All dies sind Fragen, die beantwortet werden müssen. All dies sind Indizien, die darauf hinweisen, dass wir nicht sicher sein können. Wir können nicht sicher sein, dass es bei der Hilfsbereitschaft, die wir derzeit durch Hunderttausende von Menschen erleben – es ist ja genannt worden –, auch bleibt; diese Hilfsbereitschaft schätzen wir, und mit ihr können wir uns auch ein Stück weit sicher fühlen, und wir können und müssen uns dafür bedanken. Wir müssen uns aber schon auch mit der Frage befassen: Wie und auch mit welchen staatlichen Maßnahmen kann es gelingen, dieses so wichtige Engagement dauerhaft zu erhalten?

Wir haben es in der Corona-Zeit erlebt, und Kollege Hanisch hat es noch einmal in Erinnerung gebracht: Bei den Naturkatastrophen der letzten Tage, bei den täglich vorkommenden Einzelfällen, bei denen Menschen verunglücken, überall da sind die Rettungskräfte sehr schnell vor Ort. In aller Regel sind es auch Ehrenamtler.

Was ist an Maßnahmen veranlasst und notwendig? – Ich will nur ein paar ganz kurz aufzählen. Das sind natürlich gute Arbeitsbedingungen, gute Gerätschaften, die zur Verfügung stehen müssen, und eine gute Ausbildung. Vielfach, in allen möglichen Bereichen, müssen wir auch mehr digital machen. Die Anerkennungskultur ist angesprochen worden, von der Ehrung im Einzelfall über die Ehrenamtskarte bis hin zu vielerlei Dingen mehr. Wir müssen für die Ehrenamtler aber auch die Bürokratie in den Griff bekommen. Ich will gar nicht von Abbau reden, aber zumindest sollte es Bürokratiekontrolle und eine Unterstützung bei der Bewältigung all der vielfältigen Vorgaben geben, die auch im Ehrenamt zu beachten sind. Auch das Stichwort "Weiteres Ausrollen von Ehrenamtsagenturen" ist wichtig. Den Ehrenamtlichen nicht bürokratische Hemmnisse mit auf den Weg zu geben, ist ein weiterer Aspekt.

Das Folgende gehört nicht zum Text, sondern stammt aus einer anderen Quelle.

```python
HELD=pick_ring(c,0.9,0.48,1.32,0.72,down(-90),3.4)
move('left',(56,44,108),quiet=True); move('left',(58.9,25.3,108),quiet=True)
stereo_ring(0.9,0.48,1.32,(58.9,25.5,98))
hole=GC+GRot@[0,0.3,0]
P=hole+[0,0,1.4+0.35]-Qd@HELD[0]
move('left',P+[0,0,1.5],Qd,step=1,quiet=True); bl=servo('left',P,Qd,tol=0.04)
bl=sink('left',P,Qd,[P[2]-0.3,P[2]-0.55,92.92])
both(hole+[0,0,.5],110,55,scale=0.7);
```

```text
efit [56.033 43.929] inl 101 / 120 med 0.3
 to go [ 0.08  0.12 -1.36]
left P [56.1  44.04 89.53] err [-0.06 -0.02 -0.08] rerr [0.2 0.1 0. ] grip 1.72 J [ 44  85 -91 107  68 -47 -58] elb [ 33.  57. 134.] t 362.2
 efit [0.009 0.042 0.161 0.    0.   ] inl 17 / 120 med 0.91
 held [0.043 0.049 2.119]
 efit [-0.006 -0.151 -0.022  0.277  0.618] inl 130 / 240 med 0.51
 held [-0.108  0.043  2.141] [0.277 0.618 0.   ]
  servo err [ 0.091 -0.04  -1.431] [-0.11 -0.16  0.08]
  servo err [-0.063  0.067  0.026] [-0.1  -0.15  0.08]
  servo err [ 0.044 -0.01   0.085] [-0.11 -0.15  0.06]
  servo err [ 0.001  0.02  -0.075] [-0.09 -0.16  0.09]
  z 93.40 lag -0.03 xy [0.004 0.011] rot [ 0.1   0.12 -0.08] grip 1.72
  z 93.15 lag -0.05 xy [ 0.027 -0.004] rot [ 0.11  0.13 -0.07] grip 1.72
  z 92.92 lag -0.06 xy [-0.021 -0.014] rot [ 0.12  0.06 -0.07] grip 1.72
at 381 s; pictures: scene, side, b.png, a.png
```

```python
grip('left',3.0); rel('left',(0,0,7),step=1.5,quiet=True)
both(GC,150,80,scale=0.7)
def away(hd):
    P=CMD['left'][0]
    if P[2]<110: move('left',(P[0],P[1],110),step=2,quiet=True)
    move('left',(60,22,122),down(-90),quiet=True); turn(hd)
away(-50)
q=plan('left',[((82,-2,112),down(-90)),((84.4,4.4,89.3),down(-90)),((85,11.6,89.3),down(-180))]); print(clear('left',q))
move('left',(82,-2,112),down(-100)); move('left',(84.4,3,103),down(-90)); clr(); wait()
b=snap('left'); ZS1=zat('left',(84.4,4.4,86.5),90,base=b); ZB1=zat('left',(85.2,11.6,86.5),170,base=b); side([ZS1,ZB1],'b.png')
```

Insgesamt dürfen wir uns auch nicht nur damit befassen, wie wir die Menschen, die sich ehrenamtlich engagieren, würdigen, ehren und sie sozusagen weiter motivieren. Sondern es bedarf auch der Befassung mit der Frage, wie wir das Potenzial der zwei Drittel, die sich eben nicht ehrenamtlich engagieren, noch ein Stück weit heben können. Da ist alle Anstrengung bei Alt und Jung, sicherlich auch in den Gruppen mit Migrationshintergrund notwendig. Beim Stichwort Feuerwehren müssen wir auch über die Frage reden, ob wir Frauen noch zusätzlich gewinnen können.

Herr Abgeordneter, denken Sie an Ihre Redezeit.

Ich denke an meine Redezeit und mache deutlich, dass in fünf Minuten gar nicht alles zu sagen ist, was zu tun ist. Wir werden weiter darüber reden.

(Beifall bei der FDP)

Nächster Redner ist der fraktionslose Abgeordnete Raimund Swoboda. – Herr Swoboda, Sie haben das Wort und können das Pult benutzen.

Hohes Haus! Nicht Lobhudelei und abgedroschene Dankeshymnen von Politikern erwarten die Helden des Alltags im Rettungsdienst, in der Feuerwehr und beim THW von uns, sondern die zukunftsorientierte Weiterentwicklung der Katastrophenschutz- und

Schadensabwehrfachdienste. Das hat nicht nur etwas mit den technologischen Fortschritten und Quantensprüngen in der künstlichen Intelligenz und der Robotik und dem 5G-Netz und den daraus resultierenden veränderten Personal- und Wissensanforderungsprofilen für Menschen und Einsatztechnik zu tun.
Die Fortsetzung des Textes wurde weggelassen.